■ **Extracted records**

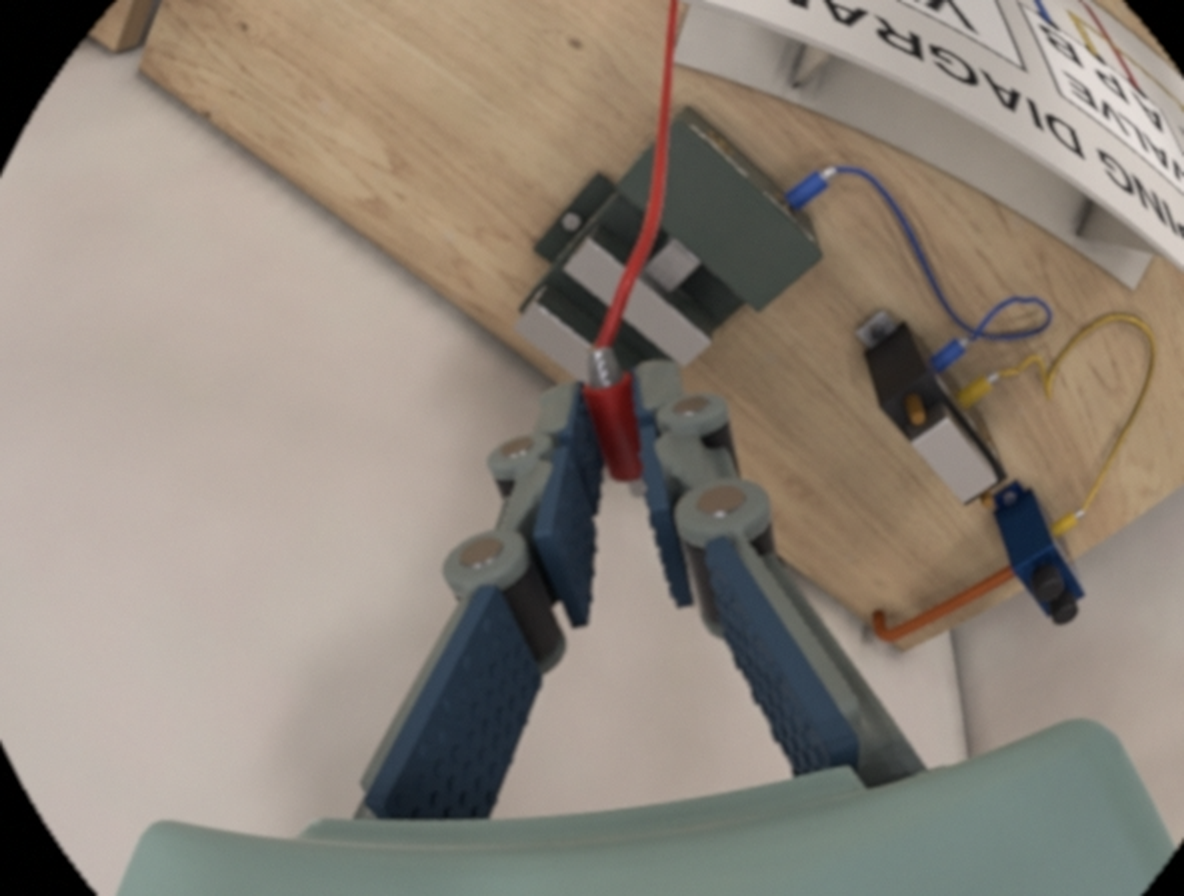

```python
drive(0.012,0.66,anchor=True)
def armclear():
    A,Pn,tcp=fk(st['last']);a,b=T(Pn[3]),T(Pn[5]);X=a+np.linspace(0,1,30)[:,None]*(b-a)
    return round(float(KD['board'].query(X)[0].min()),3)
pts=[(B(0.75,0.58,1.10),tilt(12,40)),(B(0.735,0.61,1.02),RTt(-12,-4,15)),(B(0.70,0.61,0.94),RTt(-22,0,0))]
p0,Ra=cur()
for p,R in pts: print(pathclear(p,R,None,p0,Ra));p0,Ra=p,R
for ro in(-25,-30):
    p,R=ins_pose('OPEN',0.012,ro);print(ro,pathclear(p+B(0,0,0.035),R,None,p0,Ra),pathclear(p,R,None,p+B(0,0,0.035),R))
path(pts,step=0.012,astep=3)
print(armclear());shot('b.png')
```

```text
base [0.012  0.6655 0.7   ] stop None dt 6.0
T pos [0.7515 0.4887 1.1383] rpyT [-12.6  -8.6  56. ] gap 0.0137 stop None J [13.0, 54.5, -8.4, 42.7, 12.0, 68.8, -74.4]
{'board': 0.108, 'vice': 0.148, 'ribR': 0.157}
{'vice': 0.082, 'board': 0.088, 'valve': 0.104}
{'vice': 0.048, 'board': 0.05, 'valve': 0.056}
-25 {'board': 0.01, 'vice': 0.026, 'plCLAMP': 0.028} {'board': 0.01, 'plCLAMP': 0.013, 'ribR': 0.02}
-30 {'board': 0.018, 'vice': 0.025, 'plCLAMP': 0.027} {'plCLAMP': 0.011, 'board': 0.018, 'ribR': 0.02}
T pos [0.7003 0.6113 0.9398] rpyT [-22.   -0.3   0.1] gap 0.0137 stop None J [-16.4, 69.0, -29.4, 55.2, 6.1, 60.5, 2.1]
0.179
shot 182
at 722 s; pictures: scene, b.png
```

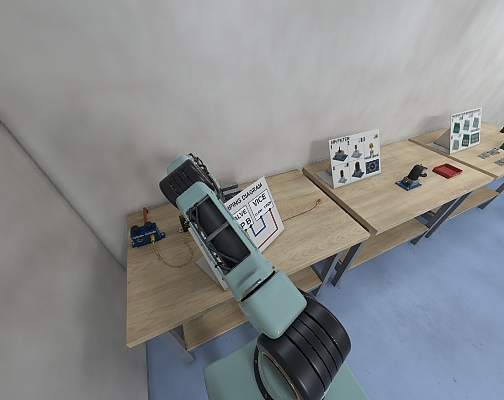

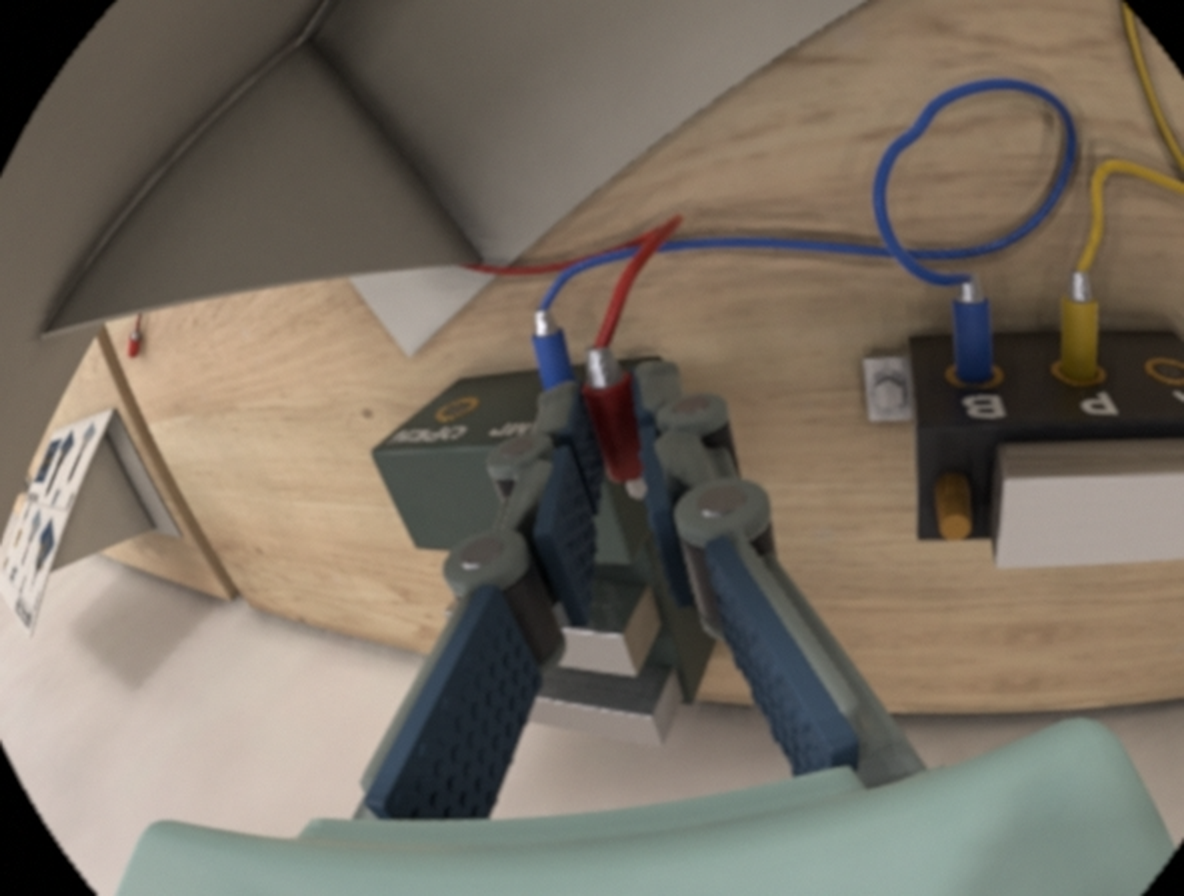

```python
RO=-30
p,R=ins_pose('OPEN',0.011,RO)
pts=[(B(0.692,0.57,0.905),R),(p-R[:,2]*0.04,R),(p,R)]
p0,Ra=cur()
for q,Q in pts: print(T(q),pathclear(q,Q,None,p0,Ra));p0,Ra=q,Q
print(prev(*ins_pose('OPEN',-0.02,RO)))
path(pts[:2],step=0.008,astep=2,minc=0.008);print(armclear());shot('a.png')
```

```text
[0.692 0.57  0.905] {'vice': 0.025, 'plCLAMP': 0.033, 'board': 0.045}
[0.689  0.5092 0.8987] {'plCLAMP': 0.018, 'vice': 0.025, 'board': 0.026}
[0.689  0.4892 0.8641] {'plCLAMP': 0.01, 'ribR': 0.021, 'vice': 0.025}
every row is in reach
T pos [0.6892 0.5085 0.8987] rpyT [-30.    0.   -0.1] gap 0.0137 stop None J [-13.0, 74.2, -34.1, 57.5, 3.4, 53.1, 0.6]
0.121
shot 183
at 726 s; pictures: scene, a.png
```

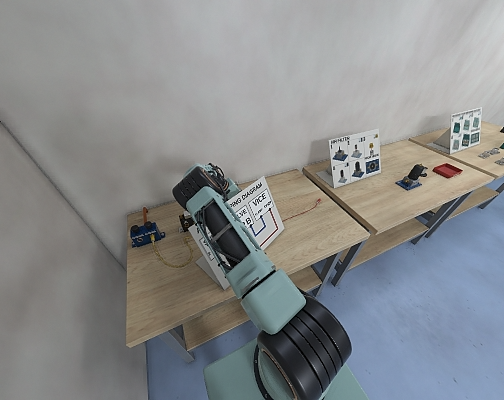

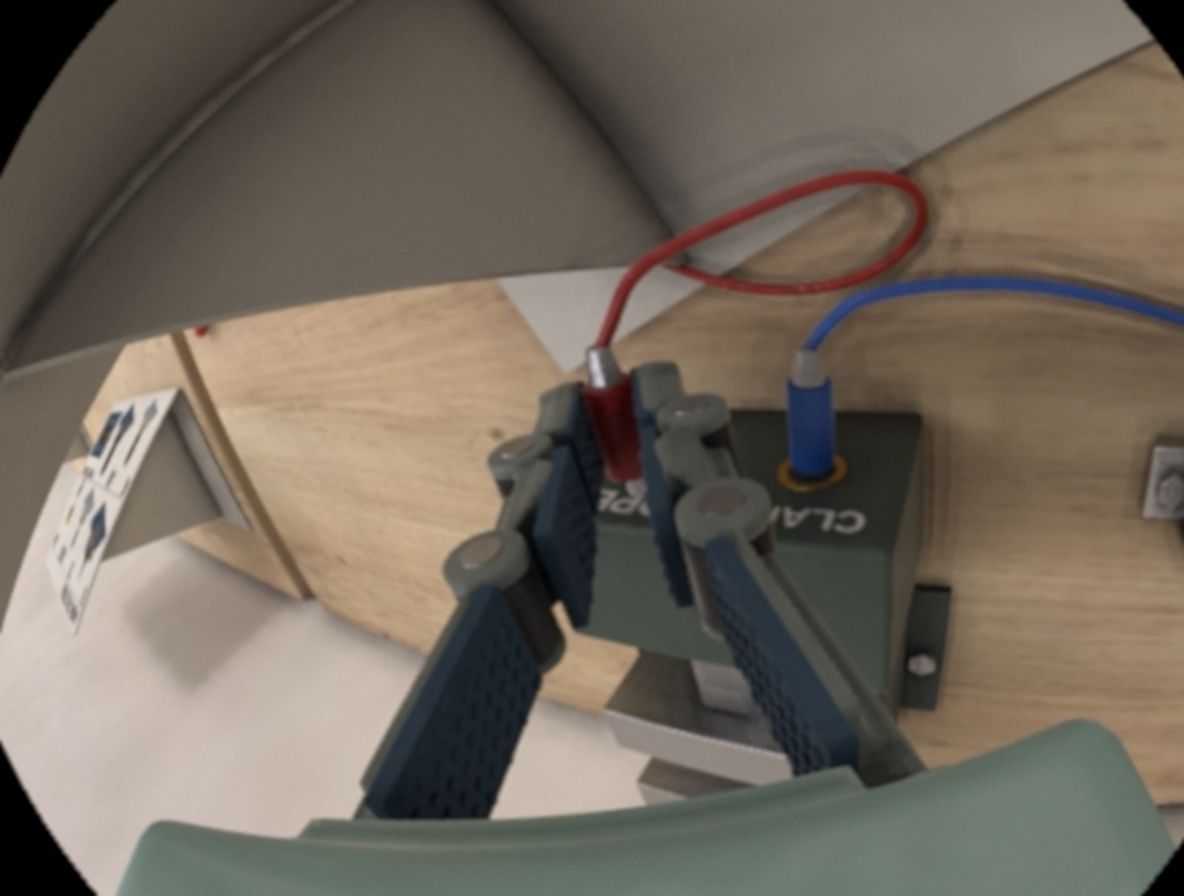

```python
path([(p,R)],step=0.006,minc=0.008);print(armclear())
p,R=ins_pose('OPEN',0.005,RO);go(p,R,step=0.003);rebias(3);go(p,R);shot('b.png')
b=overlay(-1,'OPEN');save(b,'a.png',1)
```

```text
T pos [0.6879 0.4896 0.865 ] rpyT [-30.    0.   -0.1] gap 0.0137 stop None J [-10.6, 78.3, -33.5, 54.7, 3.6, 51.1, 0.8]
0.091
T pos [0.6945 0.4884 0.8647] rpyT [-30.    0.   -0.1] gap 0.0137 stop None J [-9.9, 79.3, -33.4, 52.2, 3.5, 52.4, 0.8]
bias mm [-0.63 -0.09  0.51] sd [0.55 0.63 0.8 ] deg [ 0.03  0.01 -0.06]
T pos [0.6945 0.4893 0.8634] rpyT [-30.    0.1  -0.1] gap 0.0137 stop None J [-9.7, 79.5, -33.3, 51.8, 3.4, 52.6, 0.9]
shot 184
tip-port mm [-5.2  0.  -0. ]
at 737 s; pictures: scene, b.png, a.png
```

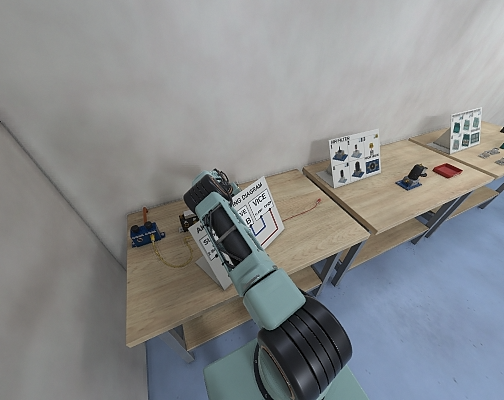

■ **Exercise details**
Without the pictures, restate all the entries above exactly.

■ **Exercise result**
```python
drive(0.012,0.66,anchor=True)
def armclear():
    A,Pn,tcp=fk(st['last']);a,b=T(Pn[3]),T(Pn[5]);X=a+np.linspace(0,1,30)[:,None]*(b-a)
    return round(float(KD['board'].query(X)[0].min()),3)
pts=[(B(0.75,0.58,1.10),tilt(12,40)),(B(0.735,0.61,1.02),RTt(-12,-4,15)),(B(0.70,0.61,0.94),RTt(-22,0,0))]
p0,Ra=cur()
for p,R in pts: print(pathclear(p,R,None,p0,Ra));p0,Ra=p,R
for ro in(-25,-30):
    p,R=ins_pose('OPEN',0.012,ro);print(ro,pathclear(p+B(0,0,0.035),R,None,p0,Ra),pathclear(p,R,None,p+B(0,0,0.035),R))
path(pts,step=0.012,astep=3)
print(armclear());shot('b.png')
```

```text
base [0.012  0.6655 0.7   ] stop None dt 6.0
T pos [0.7515 0.4887 1.1383] rpyT [-12.6  -8.6  56. ] gap 0.0137 stop None J [13.0, 54.5, -8.4, 42.7, 12.0, 68.8, -74.4]
{'board': 0.108, 'vice': 0.148, 'ribR': 0.157}
{'vice': 0.082, 'board': 0.088, 'valve': 0.104}
{'vice': 0.048, 'board': 0.05, 'valve': 0.056}
-25 {'board': 0.01, 'vice': 0.026, 'plCLAMP': 0.028} {'board': 0.01, 'plCLAMP': 0.013, 'ribR': 0.02}
-30 {'board': 0.018, 'vice': 0.025, 'plCLAMP': 0.027} {'plCLAMP': 0.011, 'board': 0.018, 'ribR': 0.02}
T pos [0.7003 0.6113 0.9398] rpyT [-22.   -0.3   0.1] gap 0.0137 stop None J [-16.4, 69.0, -29.4, 55.2, 6.1, 60.5, 2.1]
0.179
shot 182
at 722 s; pictures: scene, b.png
```



```python
RO=-30
p,R=ins_pose('OPEN',0.011,RO)
pts=[(B(0.692,0.57,0.905),R),(p-R[:,2]*0.04,R),(p,R)]
p0,Ra=cur()
for q,Q in pts: print(T(q),pathclear(q,Q,None,p0,Ra));p0,Ra=q,Q
print(prev(*ins_pose('OPEN',-0.02,RO)))
path(pts[:2],step=0.008,astep=2,minc=0.008);print(armclear());shot('a.png')
```

```text
[0.692 0.57  0.905] {'vice': 0.025, 'plCLAMP': 0.033, 'board': 0.045}
[0.689  0.5092 0.8987] {'plCLAMP': 0.018, 'vice': 0.025, 'board': 0.026}
[0.689  0.4892 0.8641] {'plCLAMP': 0.01, 'ribR': 0.021, 'vice': 0.025}
every row is in reach
T pos [0.6892 0.5085 0.8987] rpyT [-30.    0.   -0.1] gap 0.0137 stop None J [-13.0, 74.2, -34.1, 57.5, 3.4, 53.1, 0.6]
0.121
shot 183
at 726 s; pictures: scene, a.png
```



```python
path([(p,R)],step=0.006,minc=0.008);print(armclear())
p,R=ins_pose('OPEN',0.005,RO);go(p,R,step=0.003);rebias(3);go(p,R);shot('b.png')
b=overlay(-1,'OPEN');save(b,'a.png',1)
```

```text
T pos [0.6879 0.4896 0.865 ] rpyT [-30.    0.   -0.1] gap 0.0137 stop None J [-10.6, 78.3, -33.5, 54.7, 3.6, 51.1, 0.8]
0.091
T pos [0.6945 0.4884 0.8647] rpyT [-30.    0.   -0.1] gap 0.0137 stop None J [-9.9, 79.3, -33.4, 52.2, 3.5, 52.4, 0.8]
bias mm [-0.63 -0.09  0.51] sd [0.55 0.63 0.8 ] deg [ 0.03  0.01 -0.06]
T pos [0.6945 0.4893 0.8634] rpyT [-30.    0.1  -0.1] gap 0.0137 stop None J [-9.7, 79.5, -33.3, 51.8, 3.4, 52.6, 0.9]
shot 184
tip-port mm [-5.2  0.  -0. ]
at 737 s; pictures: scene, b.png, a.png
```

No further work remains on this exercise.